When the racist hiring practices were seemingly remedied, how did the people responsible for those changes define the problem? What did they imagine they were solving when they hired a more representative workforce and opened their membership for all? It is important to document and assess the changes we have witnessed in the last three decades to classify what problems are fully addressed and what others have shapeshifted into another version of themselves. Whilst environmental movements and groups appear to be more representative, ‘representation’ does not fill the shoes of ‘recognition’. Even ‘recognition’ can be a lopsided concept if it is not constructive and does not allow for a plurality of voices across race, class, gender, etc. The big question of what changed between then and now should be: whether the change of heart in environmentalism confronted the entrenched whiteness (and consequently coloniality) that underlies the collective understanding of environmental injustices, policy choices, and the general direction of environmental movements.
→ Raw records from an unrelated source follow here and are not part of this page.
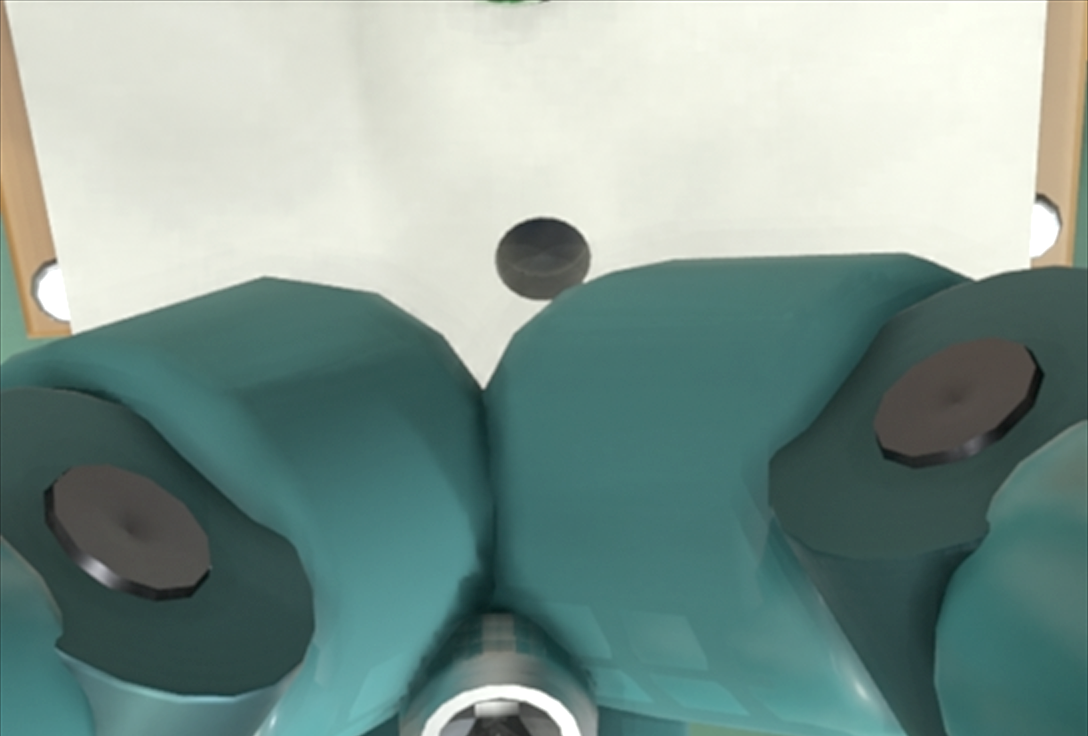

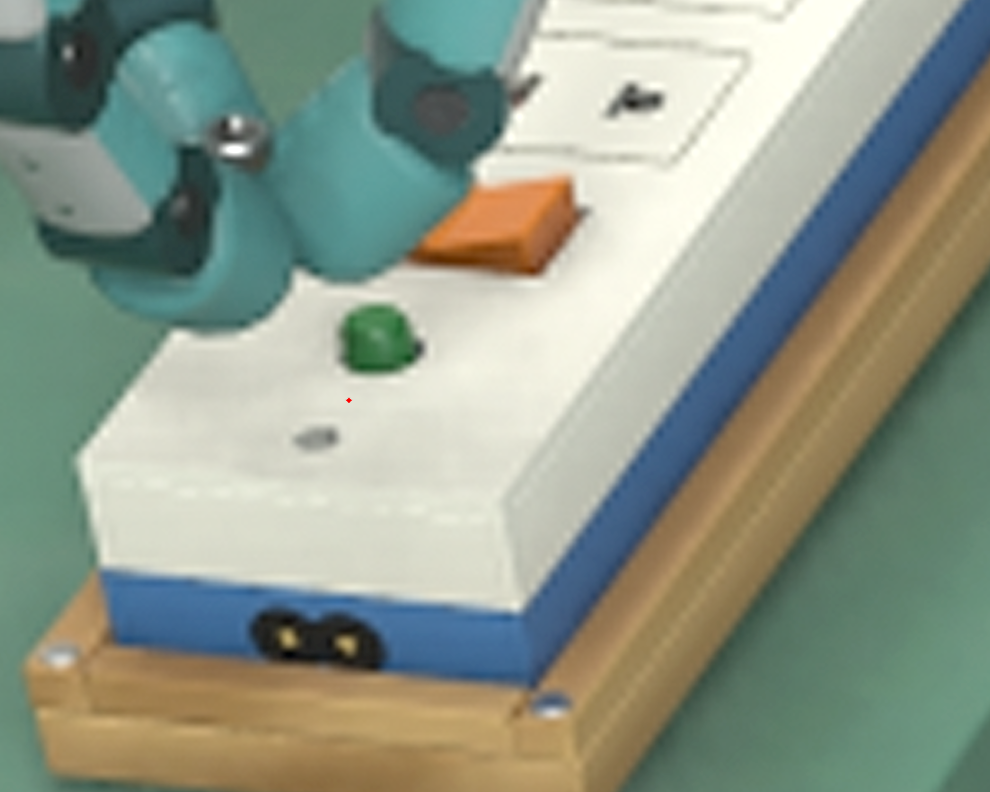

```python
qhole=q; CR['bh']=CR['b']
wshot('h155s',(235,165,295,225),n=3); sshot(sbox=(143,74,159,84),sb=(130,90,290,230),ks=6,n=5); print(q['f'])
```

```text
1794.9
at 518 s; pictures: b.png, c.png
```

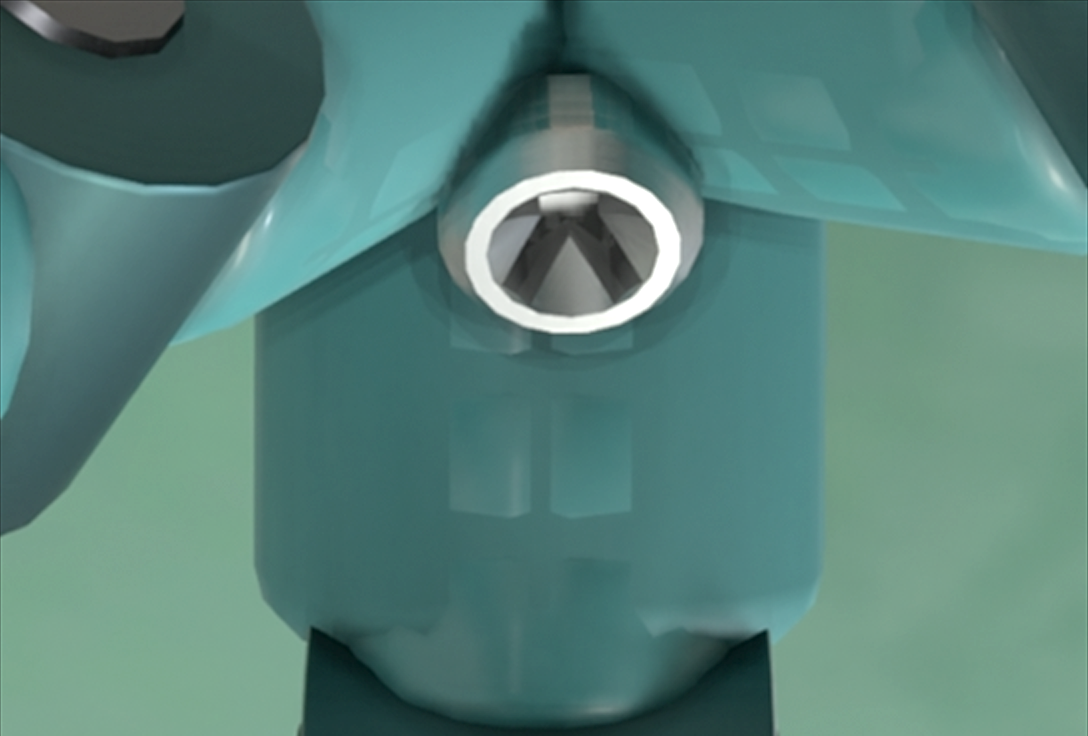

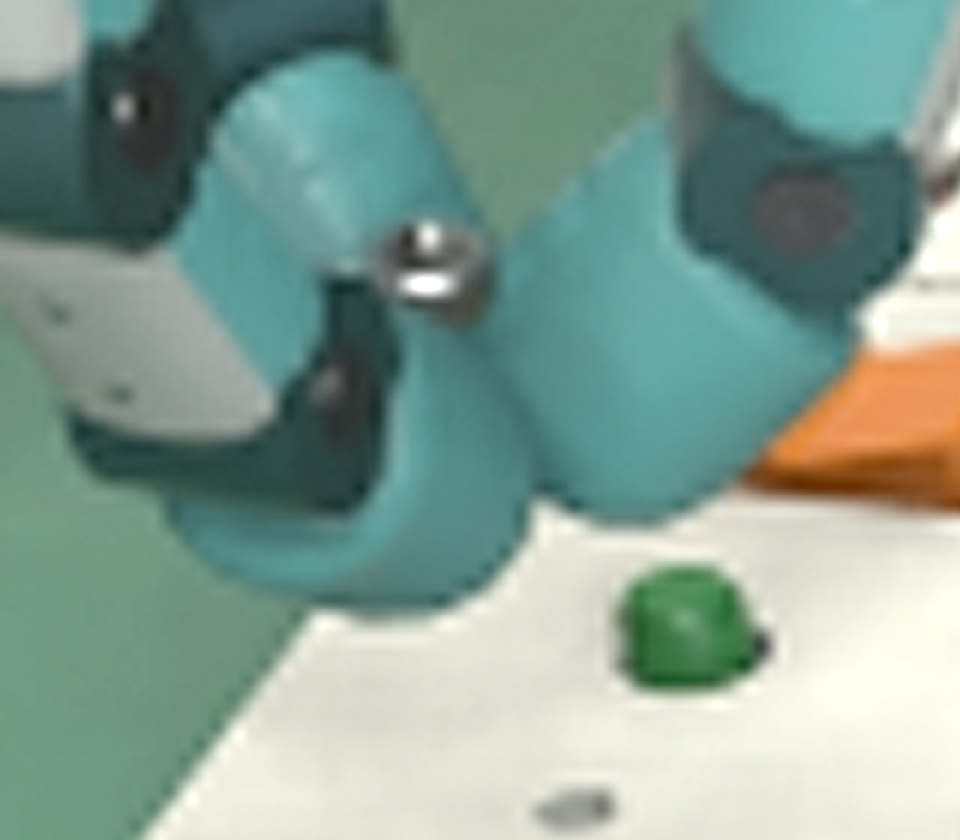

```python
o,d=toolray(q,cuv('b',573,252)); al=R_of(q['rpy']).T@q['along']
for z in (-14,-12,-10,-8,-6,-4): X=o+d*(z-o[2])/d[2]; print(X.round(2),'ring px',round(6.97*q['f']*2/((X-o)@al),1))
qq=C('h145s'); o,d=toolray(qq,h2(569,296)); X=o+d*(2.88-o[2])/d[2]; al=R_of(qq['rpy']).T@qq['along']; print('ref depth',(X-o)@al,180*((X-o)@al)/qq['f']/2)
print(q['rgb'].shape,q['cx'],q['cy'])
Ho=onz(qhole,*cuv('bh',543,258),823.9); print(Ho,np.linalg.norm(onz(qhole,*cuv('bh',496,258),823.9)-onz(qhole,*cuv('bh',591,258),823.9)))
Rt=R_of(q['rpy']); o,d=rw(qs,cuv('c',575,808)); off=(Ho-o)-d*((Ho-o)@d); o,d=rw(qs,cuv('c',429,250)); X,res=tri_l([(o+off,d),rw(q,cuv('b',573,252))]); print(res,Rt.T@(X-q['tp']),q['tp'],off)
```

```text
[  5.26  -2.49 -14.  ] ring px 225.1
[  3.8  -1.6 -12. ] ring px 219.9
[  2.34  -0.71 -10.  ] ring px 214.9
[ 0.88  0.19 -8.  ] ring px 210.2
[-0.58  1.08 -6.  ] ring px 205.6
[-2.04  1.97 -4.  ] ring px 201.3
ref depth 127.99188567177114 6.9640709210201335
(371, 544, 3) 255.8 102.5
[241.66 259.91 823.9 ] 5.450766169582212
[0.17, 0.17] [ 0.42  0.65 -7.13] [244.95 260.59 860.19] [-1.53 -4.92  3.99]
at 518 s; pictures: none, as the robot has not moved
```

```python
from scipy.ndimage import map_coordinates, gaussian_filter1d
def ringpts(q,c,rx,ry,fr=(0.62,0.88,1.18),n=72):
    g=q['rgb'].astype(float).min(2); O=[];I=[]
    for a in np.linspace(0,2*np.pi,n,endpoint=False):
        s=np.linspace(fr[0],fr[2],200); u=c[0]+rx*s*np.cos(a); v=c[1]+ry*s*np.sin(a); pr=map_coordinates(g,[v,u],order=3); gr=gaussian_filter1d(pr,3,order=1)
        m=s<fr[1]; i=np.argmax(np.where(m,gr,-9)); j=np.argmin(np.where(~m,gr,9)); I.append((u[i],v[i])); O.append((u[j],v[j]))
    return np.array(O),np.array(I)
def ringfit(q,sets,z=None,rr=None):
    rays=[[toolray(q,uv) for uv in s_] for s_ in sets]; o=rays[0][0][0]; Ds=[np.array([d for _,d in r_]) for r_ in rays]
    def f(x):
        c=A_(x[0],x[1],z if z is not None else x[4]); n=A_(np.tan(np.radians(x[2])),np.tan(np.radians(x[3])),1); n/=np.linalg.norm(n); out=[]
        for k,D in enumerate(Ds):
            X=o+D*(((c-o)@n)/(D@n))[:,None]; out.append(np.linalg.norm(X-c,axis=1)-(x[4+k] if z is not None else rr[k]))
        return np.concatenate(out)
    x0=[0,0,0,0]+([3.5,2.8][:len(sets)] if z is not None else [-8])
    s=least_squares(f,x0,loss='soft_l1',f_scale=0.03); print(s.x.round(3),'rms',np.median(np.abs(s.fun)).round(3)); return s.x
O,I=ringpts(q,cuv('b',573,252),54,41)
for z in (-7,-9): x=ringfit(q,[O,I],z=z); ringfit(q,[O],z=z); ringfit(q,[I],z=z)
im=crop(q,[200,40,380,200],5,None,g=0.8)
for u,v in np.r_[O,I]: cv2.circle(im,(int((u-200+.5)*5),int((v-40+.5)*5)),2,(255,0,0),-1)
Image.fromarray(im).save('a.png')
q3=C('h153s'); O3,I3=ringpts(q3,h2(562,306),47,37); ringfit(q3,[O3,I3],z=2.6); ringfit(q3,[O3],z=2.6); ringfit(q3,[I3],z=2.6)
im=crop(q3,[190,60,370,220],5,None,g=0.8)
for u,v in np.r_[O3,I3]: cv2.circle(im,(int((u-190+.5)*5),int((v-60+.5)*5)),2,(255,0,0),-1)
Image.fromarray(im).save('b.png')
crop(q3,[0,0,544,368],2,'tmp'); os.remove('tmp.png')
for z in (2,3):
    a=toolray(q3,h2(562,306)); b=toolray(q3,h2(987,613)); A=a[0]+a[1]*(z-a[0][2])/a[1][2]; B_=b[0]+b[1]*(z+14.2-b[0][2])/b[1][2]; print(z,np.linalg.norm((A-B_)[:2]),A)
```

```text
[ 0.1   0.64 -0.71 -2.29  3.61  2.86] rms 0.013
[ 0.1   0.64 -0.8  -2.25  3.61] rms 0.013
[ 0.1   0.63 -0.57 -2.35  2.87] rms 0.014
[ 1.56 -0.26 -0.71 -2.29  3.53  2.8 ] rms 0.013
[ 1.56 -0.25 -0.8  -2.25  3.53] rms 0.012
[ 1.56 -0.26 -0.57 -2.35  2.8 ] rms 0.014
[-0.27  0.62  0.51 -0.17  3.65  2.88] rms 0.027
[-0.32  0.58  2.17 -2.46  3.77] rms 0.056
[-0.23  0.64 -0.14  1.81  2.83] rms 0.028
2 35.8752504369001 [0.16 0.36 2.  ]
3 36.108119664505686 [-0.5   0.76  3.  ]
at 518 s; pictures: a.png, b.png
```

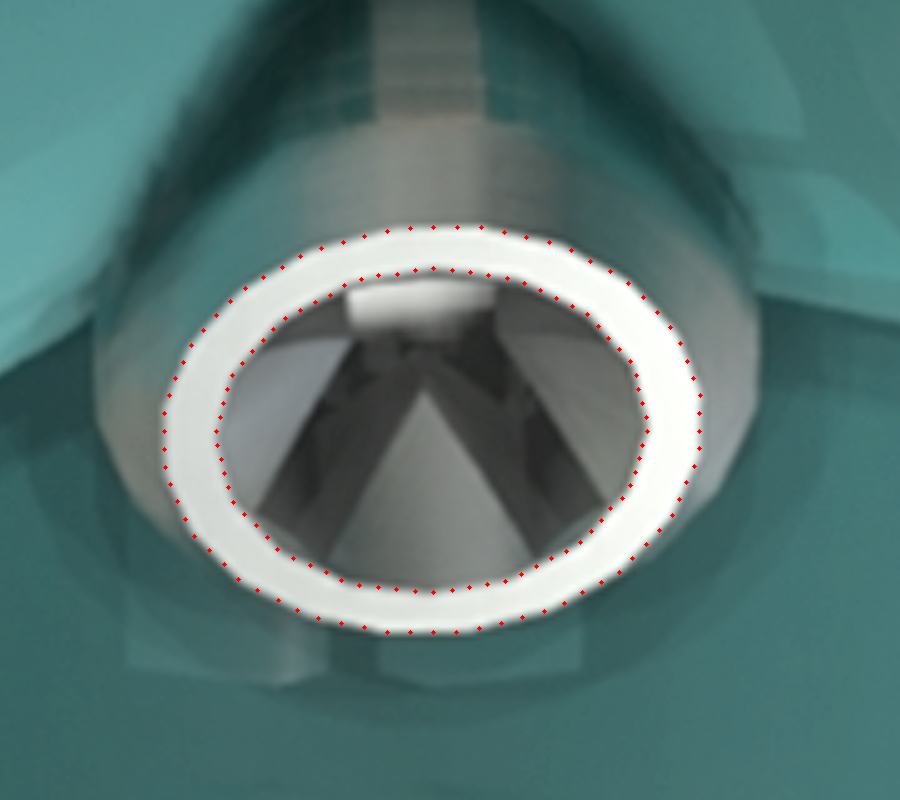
The problem of racism and coloniality in environmental movements is also structural. Hence, cosmetic changes in representation can only have incremental benefits and not the epistemic shift we need to counter the rapid destruction of the planet. Mercifully, we did not regress. However, environmental organisations also did not build on their knowledge on a required scale. There are no visible and invisible forms of environmental racism and environmental colonialism. There are either visible aspects that are hard to deny or the aspects that are wilfully ignored and diminished without any accountability—through entrenched knowledge and epistemologies that are vital to the sustenance and reproduction of colonial, white supremacist, capitalist nations.      

If environmental movements and organisations had understood how ‘spaces’ (emphasis on structures as opposed to a handful of institutions) exclude BIPOC workers, activists, members, and environmentalisms, our responsibilities at the moment would have been lighter despite the number of challenges regarding environmental destruction and climate change. Something as simple as how wilderness is defined, what opportunities are available to benefit from the environment—even simple pleasures such as birdwatching—and what autonomy does BIPOC have on controlling and governing land, natural resources are steeped in relationships of expropriation and elimination. Therefore, it is still easy to please many people with Don’t Look Up as if it were the pinnacle of artistic expression. At the same time, Global South prepares for the worst of climate crises that have been building up due to imperialist plunder. In 1990, they were concerned about the absence of People of Colour in key organisations. Now, we are concerned about the absence of constructive voices that would define climate change as anything but a specific event; dismantle structures of accumulation, theft, and exploitation; demand reparations and imagine world-making practices in terms of kinship, care, cooperation, and justice.

If we think long and hard, a lot changed for the good. Nevertheless, the ways in which environmental injustices have been defined are still largely in the clutches of those who command the resources—social, political, capital et al. Effectively, the epistemic resources need redistribution along with material redistribution. Moreover, epistemic justice must follow environmental justice close at hand. Meanwhile, we keep writing and conversing in the hope that we might have done a little more towards the things we care for than what we inherited thirty years later.